Did you know that soil accounts for 95% of world food production?
This means that nearly all the food we eat every day rely on soil well functioning, that’s why it is necessary to maintain soil health.
In this article we are explaining in detail what the expression “soil health” means and what this entails.
What is soil health?
Soil health refers to the capacity of soil to allow animals, plants and humans to pursue their existence and thrive.
Sometimes we hear soil health to be referred as soil quality, in fact, it is the quality of the soil that guarantees the sustainability of life. However, the expression soil quality seems to put the focus more on a single aspect of the soil, whilst the use of “health” conveys a more universal meaning.
Soil is considered as a living ecosystem, as a source of life for its inhabitants, for this reason we discussed its health. Soil becomes imperative to preserve the soil for future generations to come. Plus, it cannot exist if sustainable practices maintaining this ecosystem and strict regulations are put in place.
Luckily, soil is something that can be managed in order to guarantee its continuation for future generations, provide the necessary nutrients to grow plants, to absorb and store rainwater, do agriculture, supply food for animals and humans, continue the lives of fungi, bacteria and many other living creatures, maintain the biosphere and the ecosystem running.

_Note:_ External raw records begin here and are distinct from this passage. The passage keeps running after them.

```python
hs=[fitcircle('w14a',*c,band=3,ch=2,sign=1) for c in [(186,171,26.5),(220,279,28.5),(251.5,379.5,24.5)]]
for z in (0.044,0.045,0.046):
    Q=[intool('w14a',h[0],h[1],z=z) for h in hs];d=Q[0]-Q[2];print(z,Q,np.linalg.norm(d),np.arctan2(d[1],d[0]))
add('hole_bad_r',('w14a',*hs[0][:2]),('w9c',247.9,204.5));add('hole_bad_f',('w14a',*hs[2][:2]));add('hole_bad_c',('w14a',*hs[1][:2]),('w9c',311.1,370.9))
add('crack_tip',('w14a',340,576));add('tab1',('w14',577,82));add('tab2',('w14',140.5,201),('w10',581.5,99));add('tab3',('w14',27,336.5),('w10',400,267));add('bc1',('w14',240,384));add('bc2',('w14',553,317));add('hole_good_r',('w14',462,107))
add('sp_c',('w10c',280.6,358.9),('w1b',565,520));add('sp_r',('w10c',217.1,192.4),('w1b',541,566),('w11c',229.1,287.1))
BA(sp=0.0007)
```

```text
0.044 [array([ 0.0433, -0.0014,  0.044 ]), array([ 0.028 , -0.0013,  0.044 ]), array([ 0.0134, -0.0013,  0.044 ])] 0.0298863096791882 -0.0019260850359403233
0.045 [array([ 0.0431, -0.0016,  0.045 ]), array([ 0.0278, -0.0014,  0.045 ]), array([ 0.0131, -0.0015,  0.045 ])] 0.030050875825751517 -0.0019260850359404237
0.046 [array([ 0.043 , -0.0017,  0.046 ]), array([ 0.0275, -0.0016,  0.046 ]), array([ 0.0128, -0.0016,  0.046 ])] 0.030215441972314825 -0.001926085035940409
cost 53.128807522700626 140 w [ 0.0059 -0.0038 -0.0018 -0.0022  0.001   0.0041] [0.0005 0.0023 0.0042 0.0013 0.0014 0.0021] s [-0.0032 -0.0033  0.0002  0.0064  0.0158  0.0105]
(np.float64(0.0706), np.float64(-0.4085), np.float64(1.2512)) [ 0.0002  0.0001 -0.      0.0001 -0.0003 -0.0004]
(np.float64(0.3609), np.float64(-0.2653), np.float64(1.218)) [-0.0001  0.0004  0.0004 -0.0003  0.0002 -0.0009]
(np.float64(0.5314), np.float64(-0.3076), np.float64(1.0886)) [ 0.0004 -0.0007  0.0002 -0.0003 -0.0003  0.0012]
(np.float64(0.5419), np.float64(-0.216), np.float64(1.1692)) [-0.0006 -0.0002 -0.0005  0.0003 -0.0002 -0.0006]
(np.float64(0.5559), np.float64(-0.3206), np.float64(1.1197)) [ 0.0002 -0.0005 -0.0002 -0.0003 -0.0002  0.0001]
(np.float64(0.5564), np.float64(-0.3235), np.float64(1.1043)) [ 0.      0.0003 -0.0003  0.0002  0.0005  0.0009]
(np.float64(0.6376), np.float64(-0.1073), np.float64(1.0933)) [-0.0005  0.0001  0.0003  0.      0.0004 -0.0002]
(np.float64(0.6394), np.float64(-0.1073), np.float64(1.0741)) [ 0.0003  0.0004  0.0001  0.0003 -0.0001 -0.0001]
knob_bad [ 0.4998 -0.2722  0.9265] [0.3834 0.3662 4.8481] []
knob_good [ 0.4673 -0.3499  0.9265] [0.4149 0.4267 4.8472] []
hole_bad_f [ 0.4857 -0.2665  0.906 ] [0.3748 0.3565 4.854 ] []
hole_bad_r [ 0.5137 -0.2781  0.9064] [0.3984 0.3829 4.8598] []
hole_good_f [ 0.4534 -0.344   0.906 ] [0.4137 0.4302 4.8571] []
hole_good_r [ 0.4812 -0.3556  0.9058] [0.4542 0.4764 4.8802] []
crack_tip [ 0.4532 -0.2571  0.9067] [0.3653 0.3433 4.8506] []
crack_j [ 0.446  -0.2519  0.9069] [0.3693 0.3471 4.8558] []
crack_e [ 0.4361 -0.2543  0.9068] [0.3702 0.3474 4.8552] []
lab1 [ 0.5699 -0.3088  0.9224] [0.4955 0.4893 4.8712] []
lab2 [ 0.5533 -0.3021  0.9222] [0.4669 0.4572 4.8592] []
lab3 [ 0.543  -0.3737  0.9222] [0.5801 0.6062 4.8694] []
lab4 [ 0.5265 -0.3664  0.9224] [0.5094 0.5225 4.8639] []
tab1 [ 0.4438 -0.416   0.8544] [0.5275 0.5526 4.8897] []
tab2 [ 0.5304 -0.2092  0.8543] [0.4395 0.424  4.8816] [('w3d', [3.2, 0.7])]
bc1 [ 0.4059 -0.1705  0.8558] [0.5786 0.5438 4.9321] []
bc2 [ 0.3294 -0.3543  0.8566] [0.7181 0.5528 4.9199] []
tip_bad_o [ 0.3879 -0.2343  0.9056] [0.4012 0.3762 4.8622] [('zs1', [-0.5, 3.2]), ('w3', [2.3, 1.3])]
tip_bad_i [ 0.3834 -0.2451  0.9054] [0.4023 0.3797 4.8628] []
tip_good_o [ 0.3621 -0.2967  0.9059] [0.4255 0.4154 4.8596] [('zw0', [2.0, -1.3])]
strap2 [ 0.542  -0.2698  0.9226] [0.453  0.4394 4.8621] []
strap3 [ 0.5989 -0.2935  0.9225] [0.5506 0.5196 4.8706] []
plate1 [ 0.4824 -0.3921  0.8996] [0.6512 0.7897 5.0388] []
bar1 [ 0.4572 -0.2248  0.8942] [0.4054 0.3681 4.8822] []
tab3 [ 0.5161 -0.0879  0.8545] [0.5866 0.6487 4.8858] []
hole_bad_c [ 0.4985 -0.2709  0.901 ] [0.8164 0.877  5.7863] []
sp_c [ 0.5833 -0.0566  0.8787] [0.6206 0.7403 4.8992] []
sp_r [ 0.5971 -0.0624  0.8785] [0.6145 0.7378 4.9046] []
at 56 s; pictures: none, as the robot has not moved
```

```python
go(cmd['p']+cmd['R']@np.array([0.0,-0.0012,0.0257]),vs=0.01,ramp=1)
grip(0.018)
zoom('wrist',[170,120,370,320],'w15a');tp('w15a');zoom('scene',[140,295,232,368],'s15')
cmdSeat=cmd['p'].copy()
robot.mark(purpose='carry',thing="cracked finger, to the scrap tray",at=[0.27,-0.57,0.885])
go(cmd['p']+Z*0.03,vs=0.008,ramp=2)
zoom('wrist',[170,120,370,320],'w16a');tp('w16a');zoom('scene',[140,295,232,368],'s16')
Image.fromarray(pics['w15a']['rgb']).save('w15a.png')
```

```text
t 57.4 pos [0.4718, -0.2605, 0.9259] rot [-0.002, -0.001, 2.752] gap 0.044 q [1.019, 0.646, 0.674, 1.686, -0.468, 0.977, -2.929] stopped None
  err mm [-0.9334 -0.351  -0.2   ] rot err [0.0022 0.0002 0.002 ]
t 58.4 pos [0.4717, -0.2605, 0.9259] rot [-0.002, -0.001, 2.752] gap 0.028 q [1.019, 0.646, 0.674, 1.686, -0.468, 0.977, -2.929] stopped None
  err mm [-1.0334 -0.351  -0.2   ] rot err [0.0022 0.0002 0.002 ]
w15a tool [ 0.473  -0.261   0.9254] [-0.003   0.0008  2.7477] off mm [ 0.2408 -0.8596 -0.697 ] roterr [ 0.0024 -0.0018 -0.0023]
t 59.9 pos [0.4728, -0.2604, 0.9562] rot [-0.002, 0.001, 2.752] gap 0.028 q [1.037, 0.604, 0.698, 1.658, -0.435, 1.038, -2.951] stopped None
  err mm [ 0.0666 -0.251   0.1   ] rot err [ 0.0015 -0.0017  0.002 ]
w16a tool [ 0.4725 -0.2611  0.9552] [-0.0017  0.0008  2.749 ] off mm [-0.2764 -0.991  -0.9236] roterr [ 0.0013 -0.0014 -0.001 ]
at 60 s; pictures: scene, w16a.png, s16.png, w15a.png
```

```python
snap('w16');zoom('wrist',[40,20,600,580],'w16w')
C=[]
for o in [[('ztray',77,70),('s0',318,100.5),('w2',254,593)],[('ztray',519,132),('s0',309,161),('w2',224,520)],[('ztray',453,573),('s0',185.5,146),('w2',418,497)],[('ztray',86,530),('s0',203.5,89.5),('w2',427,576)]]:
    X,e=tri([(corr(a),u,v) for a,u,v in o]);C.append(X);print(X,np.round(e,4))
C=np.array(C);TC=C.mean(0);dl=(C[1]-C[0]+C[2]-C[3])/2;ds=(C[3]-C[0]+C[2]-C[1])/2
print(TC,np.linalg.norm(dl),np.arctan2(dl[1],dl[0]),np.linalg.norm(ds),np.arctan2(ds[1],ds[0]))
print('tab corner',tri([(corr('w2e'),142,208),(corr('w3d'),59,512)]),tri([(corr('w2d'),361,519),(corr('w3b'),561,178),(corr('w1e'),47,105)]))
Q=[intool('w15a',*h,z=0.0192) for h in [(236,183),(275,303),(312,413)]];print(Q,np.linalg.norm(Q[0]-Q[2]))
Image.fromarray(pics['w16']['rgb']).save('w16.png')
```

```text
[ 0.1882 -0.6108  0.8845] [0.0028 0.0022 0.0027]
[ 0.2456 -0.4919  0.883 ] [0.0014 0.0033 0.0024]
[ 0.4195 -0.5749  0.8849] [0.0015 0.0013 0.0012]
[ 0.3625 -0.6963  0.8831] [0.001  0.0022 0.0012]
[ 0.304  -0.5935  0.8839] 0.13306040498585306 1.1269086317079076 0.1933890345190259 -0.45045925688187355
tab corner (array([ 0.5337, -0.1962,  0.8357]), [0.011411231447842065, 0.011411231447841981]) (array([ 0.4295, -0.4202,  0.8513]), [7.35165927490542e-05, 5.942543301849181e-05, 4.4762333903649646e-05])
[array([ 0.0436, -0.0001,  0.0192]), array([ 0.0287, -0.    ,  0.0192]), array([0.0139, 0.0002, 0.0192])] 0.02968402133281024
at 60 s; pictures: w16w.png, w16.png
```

To sum up soil health includes all the measures to keep the soil in a good quality stay for the upcoming generations and for the current purposes, just mentioned.
Why soil health?
Soil health is necessary because soil is an indispensable element in our lives, even if this is not often realised. We must make sure the functions carried out by the soil are not hindered. Let’s analyse why soil health is so important by discussing the functions of the soil in various spheres.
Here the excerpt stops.